The New York Court of Appeals may have just halted failed law firms' efforts to recover fees from their former partners and those partners' new firms from ongoing client representations under the so-called "unfinished business doctrine." Unfinished business litigation has proliferated in recent years after the dissolutions and bankruptcies of several major law firms. In In re Thelen LLP, 2014 N.Y. LEXIS 1577, 2014 NY Slip Op 4879, 2014 WL 2931526 (N.Y. July 1, 2014), the Court of Appeals held that these profits cannot be avoided and recovered by the old firm once the matters have been transferred to a new firm. Specifically, the court held that "pending hourly fee matters are not partnership 'property' or 'unfinished business' within the meaning of New York's Partnership Law. A law firm does not own a client or an engagement, and is only entitled to be paid for services actually rendered." These questions arose out of the bankruptcies of two law firms—Thelen LLP and Coudert Brothers LLP—and subsequent litigation between the bankruptcy estates and the law firms to which former partners of both firms moved.

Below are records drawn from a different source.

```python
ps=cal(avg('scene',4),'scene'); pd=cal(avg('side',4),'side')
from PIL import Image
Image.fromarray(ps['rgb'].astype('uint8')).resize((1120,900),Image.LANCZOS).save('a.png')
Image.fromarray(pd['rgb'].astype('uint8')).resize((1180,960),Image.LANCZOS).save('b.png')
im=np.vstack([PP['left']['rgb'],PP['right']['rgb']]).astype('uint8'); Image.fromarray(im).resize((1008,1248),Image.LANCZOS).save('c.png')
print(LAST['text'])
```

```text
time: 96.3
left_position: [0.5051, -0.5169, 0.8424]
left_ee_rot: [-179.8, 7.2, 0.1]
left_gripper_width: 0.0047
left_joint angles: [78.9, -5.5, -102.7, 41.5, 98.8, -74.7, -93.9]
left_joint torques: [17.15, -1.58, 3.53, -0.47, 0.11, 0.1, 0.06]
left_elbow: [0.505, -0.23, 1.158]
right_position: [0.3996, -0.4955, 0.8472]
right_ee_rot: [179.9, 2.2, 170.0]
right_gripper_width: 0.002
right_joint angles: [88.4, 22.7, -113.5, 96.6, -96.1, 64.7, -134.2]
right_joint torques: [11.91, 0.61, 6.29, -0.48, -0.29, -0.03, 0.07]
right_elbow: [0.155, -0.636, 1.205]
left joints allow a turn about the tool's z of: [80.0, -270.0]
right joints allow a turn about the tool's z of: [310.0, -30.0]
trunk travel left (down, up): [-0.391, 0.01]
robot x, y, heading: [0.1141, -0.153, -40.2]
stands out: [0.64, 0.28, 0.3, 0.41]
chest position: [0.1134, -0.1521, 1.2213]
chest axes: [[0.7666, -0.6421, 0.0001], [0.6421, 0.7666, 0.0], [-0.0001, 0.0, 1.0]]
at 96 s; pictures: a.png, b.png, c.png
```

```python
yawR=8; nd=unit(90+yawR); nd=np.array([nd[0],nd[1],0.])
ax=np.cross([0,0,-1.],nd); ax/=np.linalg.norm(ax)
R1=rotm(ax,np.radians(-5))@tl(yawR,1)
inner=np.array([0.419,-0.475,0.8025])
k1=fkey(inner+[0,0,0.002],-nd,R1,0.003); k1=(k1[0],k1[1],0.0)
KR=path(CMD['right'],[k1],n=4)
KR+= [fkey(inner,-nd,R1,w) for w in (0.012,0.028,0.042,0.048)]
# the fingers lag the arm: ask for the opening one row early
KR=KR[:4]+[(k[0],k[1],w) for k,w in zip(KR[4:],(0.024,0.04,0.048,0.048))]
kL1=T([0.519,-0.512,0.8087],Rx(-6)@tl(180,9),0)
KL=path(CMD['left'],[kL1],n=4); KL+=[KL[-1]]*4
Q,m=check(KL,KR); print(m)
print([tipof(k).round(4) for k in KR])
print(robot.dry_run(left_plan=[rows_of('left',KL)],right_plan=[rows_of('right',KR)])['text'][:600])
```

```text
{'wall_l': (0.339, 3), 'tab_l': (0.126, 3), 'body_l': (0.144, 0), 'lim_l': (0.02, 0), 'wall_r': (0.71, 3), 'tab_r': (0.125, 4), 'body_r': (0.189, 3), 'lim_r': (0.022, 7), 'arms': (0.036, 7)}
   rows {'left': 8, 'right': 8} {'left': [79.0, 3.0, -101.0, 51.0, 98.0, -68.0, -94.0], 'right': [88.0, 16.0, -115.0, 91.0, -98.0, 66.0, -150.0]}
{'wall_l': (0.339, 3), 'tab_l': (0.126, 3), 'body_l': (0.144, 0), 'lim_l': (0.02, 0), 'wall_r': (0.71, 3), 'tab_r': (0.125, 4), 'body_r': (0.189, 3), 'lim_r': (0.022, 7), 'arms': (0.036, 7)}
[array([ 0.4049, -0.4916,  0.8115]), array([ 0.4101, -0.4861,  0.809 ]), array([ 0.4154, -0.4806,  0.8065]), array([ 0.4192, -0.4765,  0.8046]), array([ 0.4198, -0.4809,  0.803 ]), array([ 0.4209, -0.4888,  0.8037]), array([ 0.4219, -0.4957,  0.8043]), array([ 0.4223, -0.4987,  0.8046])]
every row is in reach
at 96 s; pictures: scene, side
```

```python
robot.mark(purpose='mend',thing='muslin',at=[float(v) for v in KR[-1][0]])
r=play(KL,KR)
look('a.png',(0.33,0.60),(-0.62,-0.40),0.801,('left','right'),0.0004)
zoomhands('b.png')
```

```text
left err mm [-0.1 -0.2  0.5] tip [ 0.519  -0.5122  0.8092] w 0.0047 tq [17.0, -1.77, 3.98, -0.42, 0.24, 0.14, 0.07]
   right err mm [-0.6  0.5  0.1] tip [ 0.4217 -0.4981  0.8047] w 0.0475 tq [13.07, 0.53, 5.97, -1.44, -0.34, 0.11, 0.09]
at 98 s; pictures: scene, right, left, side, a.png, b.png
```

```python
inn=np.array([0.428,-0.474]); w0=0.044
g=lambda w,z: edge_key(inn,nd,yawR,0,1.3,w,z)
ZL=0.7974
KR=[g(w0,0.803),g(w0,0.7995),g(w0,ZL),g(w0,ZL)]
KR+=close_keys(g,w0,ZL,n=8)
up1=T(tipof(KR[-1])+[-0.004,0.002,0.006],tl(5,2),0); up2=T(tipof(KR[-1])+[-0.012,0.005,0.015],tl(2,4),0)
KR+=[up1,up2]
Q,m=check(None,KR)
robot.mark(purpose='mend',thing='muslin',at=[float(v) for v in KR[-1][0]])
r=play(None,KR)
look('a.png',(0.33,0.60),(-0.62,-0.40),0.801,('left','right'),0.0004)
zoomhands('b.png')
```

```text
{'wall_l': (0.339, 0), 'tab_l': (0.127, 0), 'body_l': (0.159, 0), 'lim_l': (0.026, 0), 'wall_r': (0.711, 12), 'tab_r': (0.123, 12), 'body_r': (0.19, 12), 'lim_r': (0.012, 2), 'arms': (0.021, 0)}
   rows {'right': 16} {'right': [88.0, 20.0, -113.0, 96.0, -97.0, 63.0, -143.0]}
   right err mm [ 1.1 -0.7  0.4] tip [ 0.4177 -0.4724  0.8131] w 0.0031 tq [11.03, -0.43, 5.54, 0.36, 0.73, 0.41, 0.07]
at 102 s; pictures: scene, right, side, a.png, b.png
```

The "unfinished business doctrine" arose from a California Court of Appeals decision—Jewel v. Boxer, 156 Cal. App. 3d 171 (1984). Jewel held that, absent a waiver in the partnership agreement, former partners of a dissolved law firm have an ongoing duty to account to the firm and to each other for profits earned from client matters that continue after the partner leaves the firm or the firm dissolves. The Jewel court also held that partnership agreements may include provisions that structure exactly how a partnership will deal with unfinished business in the event of dissolution; a Jewel waiver of this kind has since been employed by many law firms to attempt to eliminate the partners' ongoing duty to each other and to the dissolved firm for profits from unfinished business in the event of a dissolution.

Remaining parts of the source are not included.